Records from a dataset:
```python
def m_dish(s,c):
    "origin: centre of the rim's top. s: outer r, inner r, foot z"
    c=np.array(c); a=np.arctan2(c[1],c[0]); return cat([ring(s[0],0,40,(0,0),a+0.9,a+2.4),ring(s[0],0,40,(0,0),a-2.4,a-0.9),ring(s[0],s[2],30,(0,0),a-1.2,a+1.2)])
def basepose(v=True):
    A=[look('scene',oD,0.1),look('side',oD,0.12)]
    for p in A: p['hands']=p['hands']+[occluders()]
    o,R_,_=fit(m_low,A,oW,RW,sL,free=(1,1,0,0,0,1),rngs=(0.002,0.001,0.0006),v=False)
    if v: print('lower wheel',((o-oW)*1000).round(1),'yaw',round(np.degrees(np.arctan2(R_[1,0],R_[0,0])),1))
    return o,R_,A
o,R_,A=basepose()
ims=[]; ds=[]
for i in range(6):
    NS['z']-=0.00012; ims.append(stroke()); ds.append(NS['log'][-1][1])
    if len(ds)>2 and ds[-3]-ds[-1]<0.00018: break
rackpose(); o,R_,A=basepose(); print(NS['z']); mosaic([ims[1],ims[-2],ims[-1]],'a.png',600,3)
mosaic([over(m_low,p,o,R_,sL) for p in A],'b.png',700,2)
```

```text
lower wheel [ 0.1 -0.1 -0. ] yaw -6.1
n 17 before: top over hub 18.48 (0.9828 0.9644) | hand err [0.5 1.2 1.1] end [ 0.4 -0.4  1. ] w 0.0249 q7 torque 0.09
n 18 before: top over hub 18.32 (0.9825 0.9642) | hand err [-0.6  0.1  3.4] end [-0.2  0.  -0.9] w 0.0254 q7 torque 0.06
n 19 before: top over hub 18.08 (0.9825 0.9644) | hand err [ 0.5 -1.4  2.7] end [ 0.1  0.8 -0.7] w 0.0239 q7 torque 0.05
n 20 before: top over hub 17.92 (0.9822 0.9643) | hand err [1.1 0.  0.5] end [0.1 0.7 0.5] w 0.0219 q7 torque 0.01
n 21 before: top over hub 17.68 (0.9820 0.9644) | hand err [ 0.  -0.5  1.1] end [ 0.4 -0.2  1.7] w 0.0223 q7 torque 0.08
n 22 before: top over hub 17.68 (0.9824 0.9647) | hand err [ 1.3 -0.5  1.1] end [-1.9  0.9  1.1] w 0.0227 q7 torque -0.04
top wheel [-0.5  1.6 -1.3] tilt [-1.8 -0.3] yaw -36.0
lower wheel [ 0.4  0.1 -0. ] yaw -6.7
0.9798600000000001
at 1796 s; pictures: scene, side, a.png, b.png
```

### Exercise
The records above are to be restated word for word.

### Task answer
```python
def m_dish(s,c):
    "origin: centre of the rim's top. s: outer r, inner r, foot z"
    c=np.array(c); a=np.arctan2(c[1],c[0]); return cat([ring(s[0],0,40,(0,0),a+0.9,a+2.4),ring(s[0],0,40,(0,0),a-2.4,a-0.9),ring(s[0],s[2],30,(0,0),a-1.2,a+1.2)])
def basepose(v=True):
    A=[look('scene',oD,0.1),look('side',oD,0.12)]
    for p in A: p['hands']=p['hands']+[occluders()]
    o,R_,_=fit(m_low,A,oW,RW,sL,free=(1,1,0,0,0,1),rngs=(0.002,0.001,0.0006),v=False)
    if v: print('lower wheel',((o-oW)*1000).round(1),'yaw',round(np.degrees(np.arctan2(R_[1,0],R_[0,0])),1))
    return o,R_,A
o,R_,A=basepose()
ims=[]; ds=[]
for i in range(6):
    NS['z']-=0.00012; ims.append(stroke()); ds.append(NS['log'][-1][1])
    if len(ds)>2 and ds[-3]-ds[-1]<0.00018: break
rackpose(); o,R_,A=basepose(); print(NS['z']); mosaic([ims[1],ims[-2],ims[-1]],'a.png',600,3)
mosaic([over(m_low,p,o,R_,sL) for p in A],'b.png',700,2)
```

```text
lower wheel [ 0.1 -0.1 -0. ] yaw -6.1
n 17 before: top over hub 18.48 (0.9828 0.9644) | hand err [0.5 1.2 1.1] end [ 0.4 -0.4  1. ] w 0.0249 q7 torque 0.09
n 18 before: top over hub 18.32 (0.9825 0.9642) | hand err [-0.6  0.1  3.4] end [-0.2  0.  -0.9] w 0.0254 q7 torque 0.06
n 19 before: top over hub 18.08 (0.9825 0.9644) | hand err [ 0.5 -1.4  2.7] end [ 0.1  0.8 -0.7] w 0.0239 q7 torque 0.05
n 20 before: top over hub 17.92 (0.9822 0.9643) | hand err [1.1 0.  0.5] end [0.1 0.7 0.5] w 0.0219 q7 torque 0.01
n 21 before: top over hub 17.68 (0.9820 0.9644) | hand err [ 0.  -0.5  1.1] end [ 0.4 -0.2  1.7] w 0.0223 q7 torque 0.08
n 22 before: top over hub 17.68 (0.9824 0.9647) | hand err [ 1.3 -0.5  1.1] end [-1.9  0.9  1.1] w 0.0227 q7 torque -0.04
top wheel [-0.5  1.6 -1.3] tilt [-1.8 -0.3] yaw -36.0
lower wheel [ 0.4  0.1 -0. ] yaw -6.7
0.9798600000000001
at 1796 s; pictures: scene, side, a.png, b.png
```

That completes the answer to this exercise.